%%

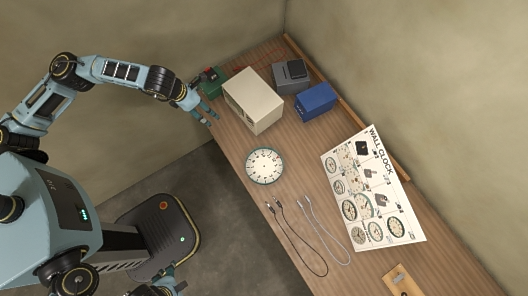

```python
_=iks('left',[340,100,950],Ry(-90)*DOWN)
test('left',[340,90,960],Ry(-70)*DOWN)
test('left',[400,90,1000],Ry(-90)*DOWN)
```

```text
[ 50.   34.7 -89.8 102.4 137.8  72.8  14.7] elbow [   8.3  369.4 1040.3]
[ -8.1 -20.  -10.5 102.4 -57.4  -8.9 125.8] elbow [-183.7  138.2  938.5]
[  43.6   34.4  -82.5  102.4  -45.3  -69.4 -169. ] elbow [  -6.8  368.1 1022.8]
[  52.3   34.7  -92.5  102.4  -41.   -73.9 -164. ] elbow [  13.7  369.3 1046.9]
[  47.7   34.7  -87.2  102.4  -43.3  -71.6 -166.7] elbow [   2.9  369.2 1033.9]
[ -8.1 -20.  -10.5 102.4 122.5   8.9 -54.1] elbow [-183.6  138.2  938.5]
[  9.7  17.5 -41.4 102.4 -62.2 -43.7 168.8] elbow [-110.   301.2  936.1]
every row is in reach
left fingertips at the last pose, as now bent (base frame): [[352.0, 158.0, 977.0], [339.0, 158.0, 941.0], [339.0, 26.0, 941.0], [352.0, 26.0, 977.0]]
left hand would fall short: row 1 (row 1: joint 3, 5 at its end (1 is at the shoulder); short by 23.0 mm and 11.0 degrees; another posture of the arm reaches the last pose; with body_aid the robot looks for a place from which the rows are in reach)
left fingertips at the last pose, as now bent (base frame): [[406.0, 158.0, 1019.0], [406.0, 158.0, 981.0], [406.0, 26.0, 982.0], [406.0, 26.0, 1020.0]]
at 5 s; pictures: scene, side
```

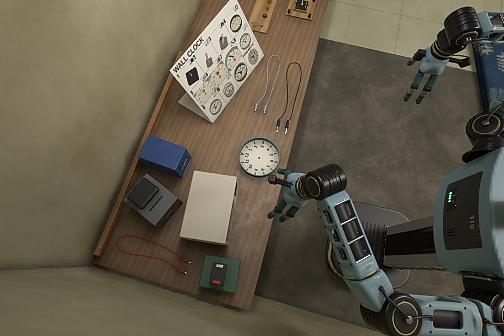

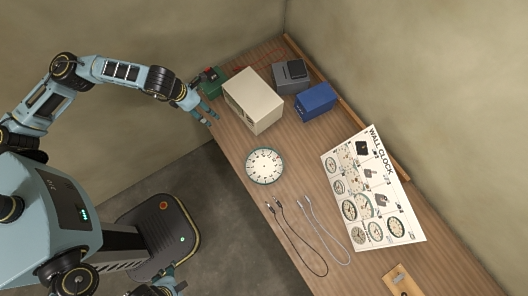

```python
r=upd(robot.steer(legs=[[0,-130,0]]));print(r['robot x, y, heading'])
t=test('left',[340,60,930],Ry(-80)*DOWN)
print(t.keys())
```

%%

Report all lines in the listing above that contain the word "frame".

left fingertips at the last pose, as now bent (base frame): [[352.0, 158.0, 977.0], [339.0, 158.0, 941.0], [339.0, 26.0, 941.0], [352.0, 26.0, 977.0]]
left fingertips at the last pose, as now bent (base frame): [[406.0, 158.0, 1019.0], [406.0, 158.0, 981.0], [406.0, 26.0, 982.0], [406.0, 26.0, 1020.0]]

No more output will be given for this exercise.